A 2014 International Franchise Association (IFA) Educational Foundation report cited franchise growth as outpacing that of the U.S. economy, projecting it will continue to do so for the immediate future. With demand on the upswing, the need for capital should remain strong.
From a supply perspective, the SBA has always been a popular vehicle to finance franchise ventures. When done properly, loans to franchises create jobs, boosts the economy, enhance profitability and minimize risk.
Sounds perfect, right? Well, the real world doesn’t always match economic theory. As we all know, franchise lending has its specialized set of factors to take into account. To avoid problems now and down the line, consider the following five issues:
- Franchise Eligibility: The Franchise Registry and Franchise Findings reports are keys to determining whether or not the franchise in question has passed the SBA’s filters and should be checked as soon as possible. The SBA offers its own process as well, but it has been hampered by long turnaround times. On that note, Associate Administrator of Capital Access, Ann Marie Mehlum, promised “significant” changes to simplify franchise eligibility at the August, 2015 America East conference in Baltimore.
- Franchisor Due Diligence: Simple eligibility isn’t enough. Is the franchisor new or well-established? Will the borrower be situated in a proper location, and is there a demonstrated need for its products or services in the local market? Is the franchisor in good shape, both legally and financially? Consider obtaining the performance records for each franchisor, information which can be ordered from https://colemanreport.com/shop/2015-franchise-coleman-report/ .
- Royalties: SBA prohibits “excessive” continuing fees imposed by the franchisor.
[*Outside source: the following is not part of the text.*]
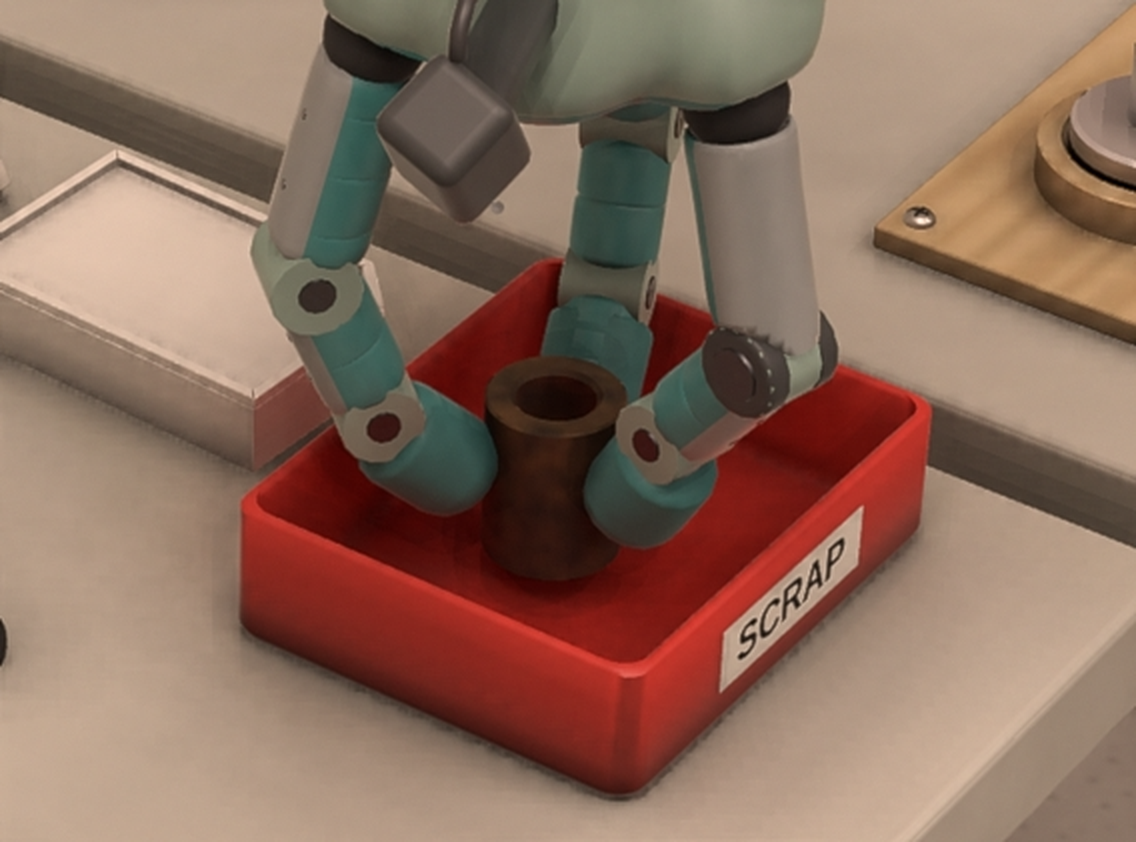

It also encourages the lender to obtain an agreement with the franchisor allowing access to the franchisor’s books and records, deferring ongoing royalty and advertising fees on payment default, providing the lender 30 days notice of a franchise termination and providing the lender the opportunity to cure a default under the franchise or lease agreements.
- Applicants that operate under franchise development agreements (“Master Franchise Agreements”) are considered inherently speculative and are therefore ineligible. Area development agreements, on the other hand, may be eligible.
- The SBA is watching: The PARRiS report template provides a number of potential flags, which the SBA can cite as risk factors to keep in mind. If aggregate loan balances exceed 10% of your overall SBA portfolio, franchise lending will be one of them.
Proper vetting and a little due diligence will go a long way toward keeping your franchise lending in good shape. As with almost everything in life, moderation is the key. As Roman Statesman, Lucius Anneaus Seneca, once said, “The heart is great which shows moderation in the midst of prosperity.”